A folha que acompanhava este filme era da autoria de Antonio Rodrigues. Gostei bastante de a ler. Nela são feitos numerosos paralelismos entre este filme e obras posteriores de Rohmer, mas também são apontadas diferenças de monta. Ao ler a folha, porém, estranhei a omissão de uma referência (que eu recordava muito confusamente ter lido) à semelhança entre o motivo astrológico que preside ao filme (o signo do Leão) e outras manifestações de destino/azar/fatalidade que viriam a ser muito abundantes na obra rohmeriana.
Onde teria eu lido essa referência? Ao chegar a casa, verifiquei que a folha emitida pela Cinemateca aquando da exibição do mesmo filme em Julho de 1999 era diferente, e tinha como autor João Lopes. Li-a com avidez compreensível. O principal elo apontado por JL entre este filme e os restantes deste cineasta tem a ver com a presença do elemento moral. Aqui, inclino-me mais a concordar com Antonio Rodrigues quando ele escreve que "Le Signe du Lion" «é um conto (nem moral nem moralista)». A existir em "Le Signe du Lion", a moral apareceria de um modo quase puritano (e pouco subtil), redutível ao repúdio pelo dinheiro, radicalmente diferente do prevalecente nos "Contos Morais", onde se exprime essencialmente ao nível dos comportamentos humanos, e da fugidia fronteira entre livre-arbítrio, determinação e aleatoriedade.

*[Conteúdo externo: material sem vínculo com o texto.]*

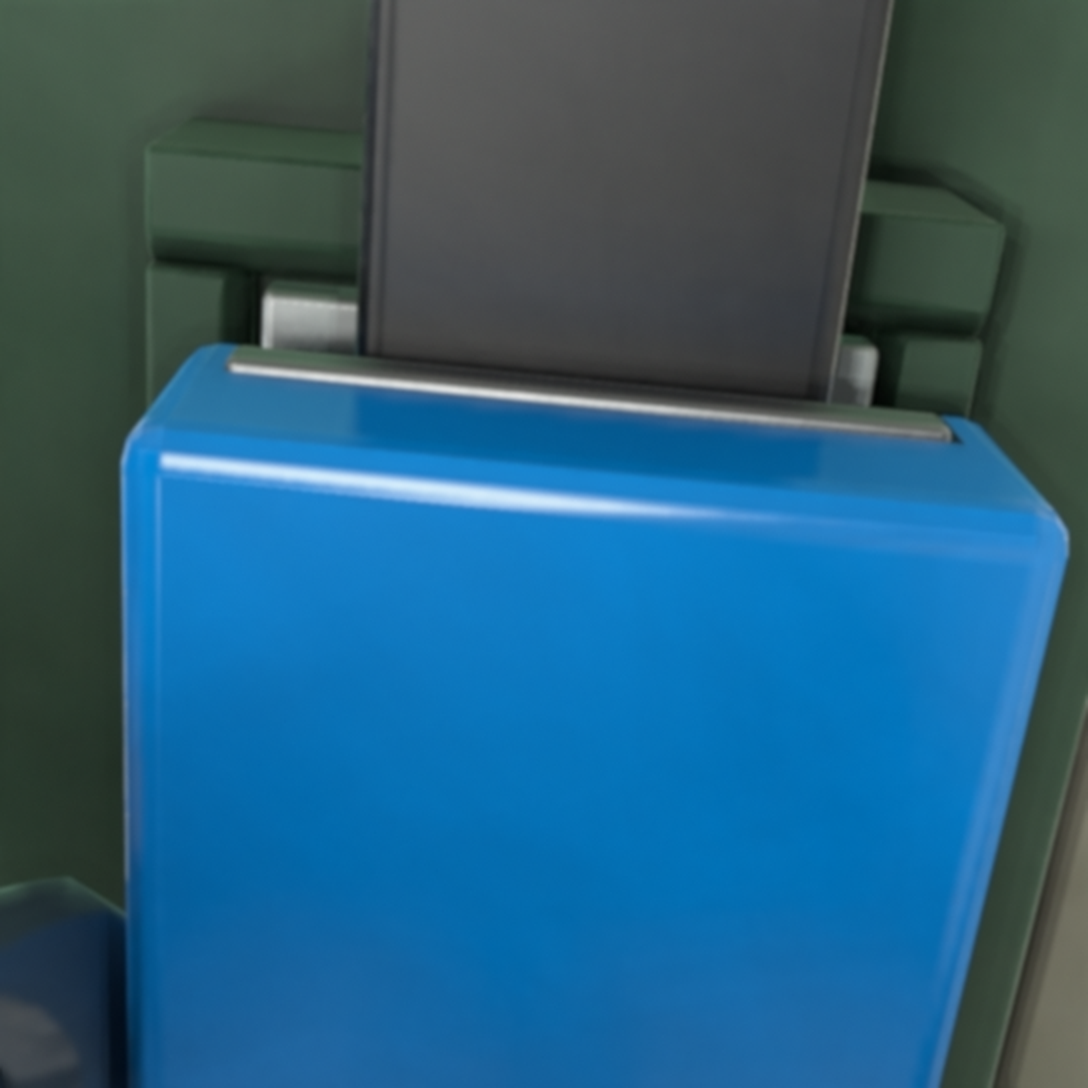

Mas adiante. Continuava eu, depois disto, sem saber onde teria lido (se é que a li) a tal sugestão de analogia entre o Zodíaco, caprichoso e soberano, e os seus múltiplos sucedâneos que povoam os enredos rohmerianos. Continuo sem saber.

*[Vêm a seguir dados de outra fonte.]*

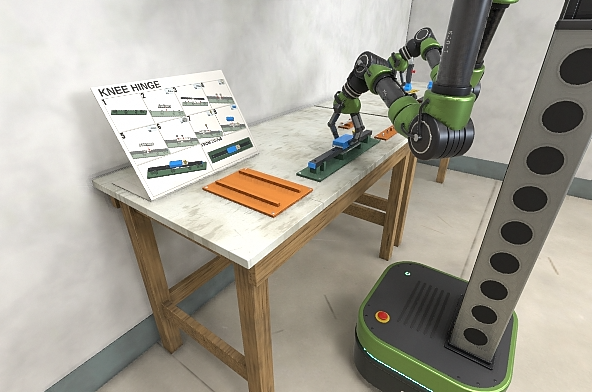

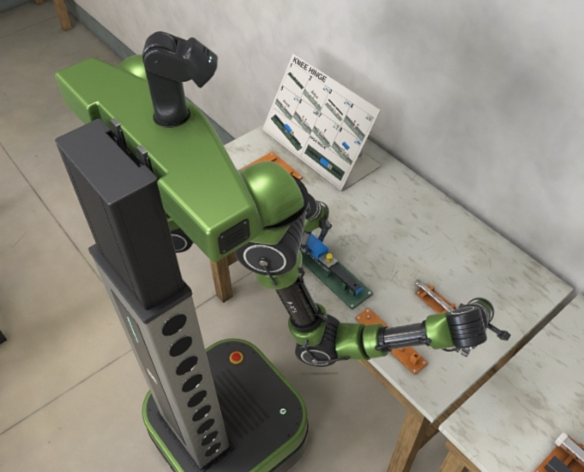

Encontrar pontos de contacto entre "Le Signe du Lion" e outros filmes de Rohmer é um ensejo natural e compreensível. E não me parece tarefa particularmente complicada. Por exemplo, o súbito e inesperado desenlace (o protagonista, devido a um acidente de automóvel a muitos quilómetros de distância, passa da indigência à condição de herdeiro rico) pode ser aproximado ao reencontro entre a protagonista de "Conte d'Hiver" e o amante, perdido anos antes por uma estúpida questão de endereço enganado, ou então do também súbito (mas não totalmente inesperado) desenlace de "Le Rayon Vert", em que a personagem de Marie Rivière observa finalmente o fenómeno atmosférico que perseguia com obstinação.
A ocorrência de uma improvável conjunção de acontecimentos que, à revelia da personagem principal, transforma um impasse num desfecho venturoso faz lembrar as cenas finais de "Conte d'Été" (os telefonemas recebidos por Melvil Poupaud, ultrapassado pelos acontecimentos mas, estranhamente, nunca parecendo deixar de ser dono do seu destino).
O mais notável, no entanto, é sentir como esta tarefa transcende o âmbito da crítica, da historiografia e da paixão cinéfila, para se situar num plano onde a felicidade e a realização pessoal também ocupam o seu espaço. Como se encontrar coerência na obra de um realizador de cinema digno da nossa estima equivalesse a verificar a integridade de um vínculo de confiança que nos une a ele.
(Éric Rohmer tem um novo filme em fase de acabamento. Chama-se "Les Amours d'Astrée et de Céladon".)